Economic Prospects For New York
Most every night I see one or more taxpayer-financed ads run by the state of New York boasting that "New York is open for business." The ads tout Governor Cuomo's program of tax free zones for business expansion, and claim that New York "is ranked No. 2 in the nation in private sector job creation." Could this really be true? The New York Post has an editorial this morning expressing extreme skepticism.
I've spent quite a bit of time looking today, and I can't find anything like the statistics that my tax dollars are paying to put on the television every day to fool the voters. At the Manhattan Institute's Empire Center E.J. McMahon claims that New York private sector job growth badly lagged the national average in 2013, and he links to statistics released on June 19 by the New York State Department of Labor to back him up -- which they certainly appear to do. Total employment for New York State up by 1.4%; for the United States up by 2.1%. New York City slightly beat the nation with growth of 2.3%, but all the suburban counties lagged (Nassau/Suffolk +1.5%; Putnam/Rockland/Westchester +0.6%) and upstate things ranged from pitiful growth to actual declines (Binghamton -0.7%; Elmira -1.2%; Glens Falls -0.7%; Ithaca -2.0%; Syracuse - 1.0%).

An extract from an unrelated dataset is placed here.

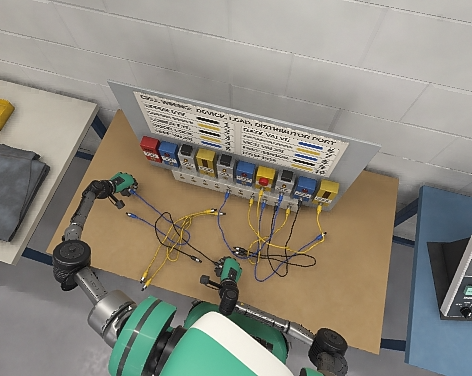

Meanwhile the U.S. Conference of Mayors is out with a study of growth prospects of all U.S. major metropolitan areas from 2013 to 2020. Here is the press release. This was picked up today by the Wall Street Journal among others. The study is based on analysis by economic consulting firm IHS Global Insight. They rank the 363 metro areas from projected fastest growing to slowest. The ten fastest are mostly in low-tax Texas, Utah and Florida. Of the ten slowest, five are in New York: Binghamton, Utica/Rome, Kingston, Elmira and Buffalo/Niagara Falls. Here is a chart:
They project New York City to grow at just about the average of all American metro areas, which is pitiful given the ever-increasing predominance of the largest cities around the world as the places where everyone wants to live.

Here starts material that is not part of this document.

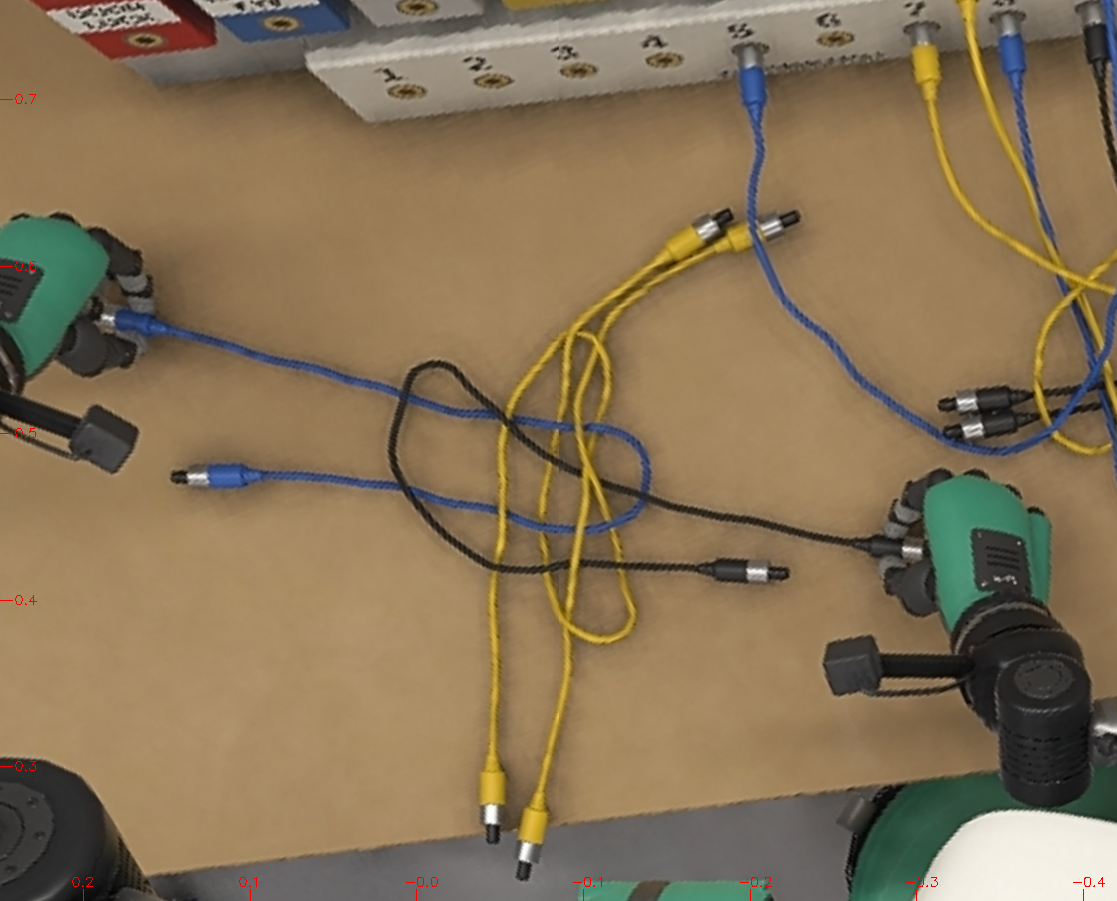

Meanwhile, on Friday Mayor de Blasio and Speaker Mark-Viverito of the City Council held a press conference to announce a budget deal for the coming (July 1 - June 30) fiscal year. Here is the New York Times Report. I cant find any written documentation of this as yet. The summary is that last year they spent about $70 billion; in his May plan, de Blasio proposed to spend about $73 billion; and now that the City Council has weighed in, it's going to be about $75 billion -- a 7+% rate of spending increase when the rate of inflation is thought to be under 2%. The basic role of the City Council in this process is to add spending for various feel-good initiatives that may or may not do anything useful: $6.25 million to provide free lunches for every middle school student! (Poor students already got free lunches; so this is for the rich ones?) $6.2 million to hire 200 new administrative aids for the police department! etc. Here is the New York Times take:
Mayor Bill de Blasio and the City Council Speaker, Melissa Mark-Viverito, have announced an agreement on a $75 billion budget that Mr. de Blasio said signaled a more compassionate era for New York City, with investments in public housing, expanded prekindergarten programs and summer jobs for youths, but with no tax increases or major cuts.

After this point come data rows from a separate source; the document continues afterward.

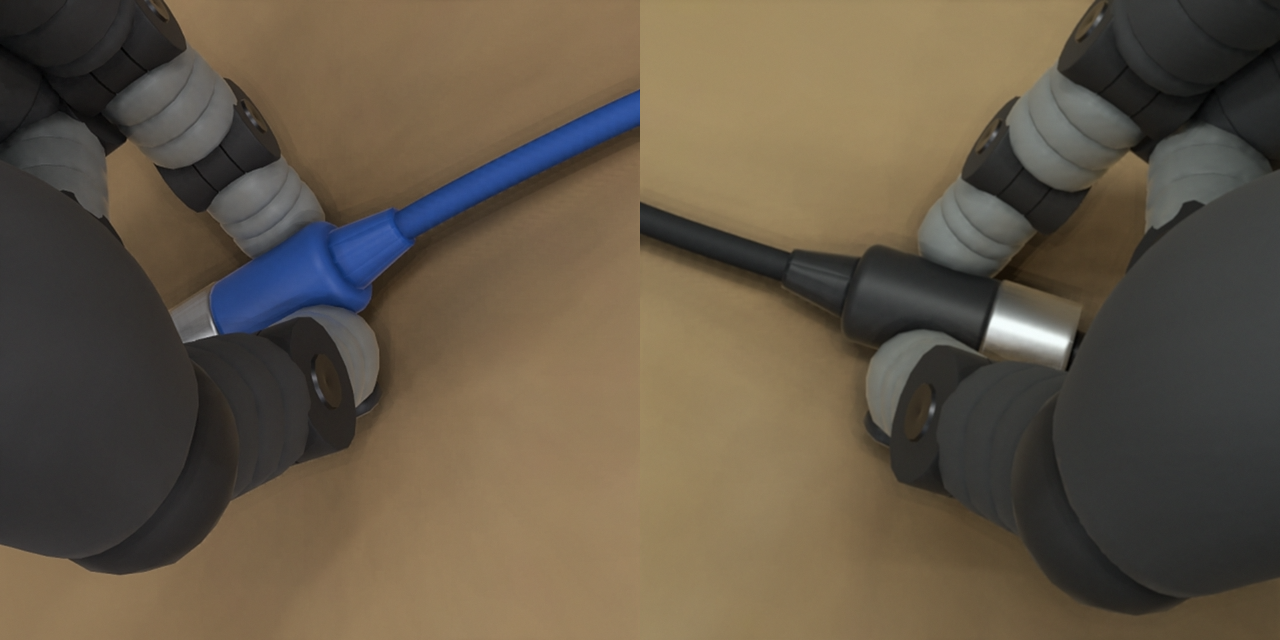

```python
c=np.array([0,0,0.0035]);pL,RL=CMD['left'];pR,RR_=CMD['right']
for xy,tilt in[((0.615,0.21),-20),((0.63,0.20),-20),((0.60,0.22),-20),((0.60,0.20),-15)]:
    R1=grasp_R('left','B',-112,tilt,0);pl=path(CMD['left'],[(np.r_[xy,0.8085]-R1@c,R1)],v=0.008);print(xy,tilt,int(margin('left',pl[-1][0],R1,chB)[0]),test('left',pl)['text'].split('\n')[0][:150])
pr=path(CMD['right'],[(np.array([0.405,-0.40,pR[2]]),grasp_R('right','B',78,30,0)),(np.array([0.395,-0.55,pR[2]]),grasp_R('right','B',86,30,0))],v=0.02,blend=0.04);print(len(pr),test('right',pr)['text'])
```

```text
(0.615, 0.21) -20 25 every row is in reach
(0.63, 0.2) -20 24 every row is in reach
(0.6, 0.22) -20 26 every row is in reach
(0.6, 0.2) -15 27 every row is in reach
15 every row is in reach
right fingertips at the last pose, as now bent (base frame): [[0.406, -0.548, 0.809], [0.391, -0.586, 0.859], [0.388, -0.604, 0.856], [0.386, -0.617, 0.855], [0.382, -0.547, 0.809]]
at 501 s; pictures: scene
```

With no documentation, they continue to hide the big numbers. Where are the retroactive raises for the teachers? Even after the efforts of Comptroller Scott Stringer to bring some honesty to this process, it appears that only about $700 million of some $4 billion of retroactive teacher raises will be accounted for in the current year. The rest will be deferred and hidden in future years. And then there is the issue that the pension projections are laughable. Not a word on that that I can find. Hiding major fiscal time bombs in a way that would be fraud if you did it is what de Blasio and the Times refer to as "compassionate."
So we have a ball and chain of huge future obligations to drag down our economic performance for decades to come. But as of now, it's still well hidden by politicians who continue to play for today's headlines.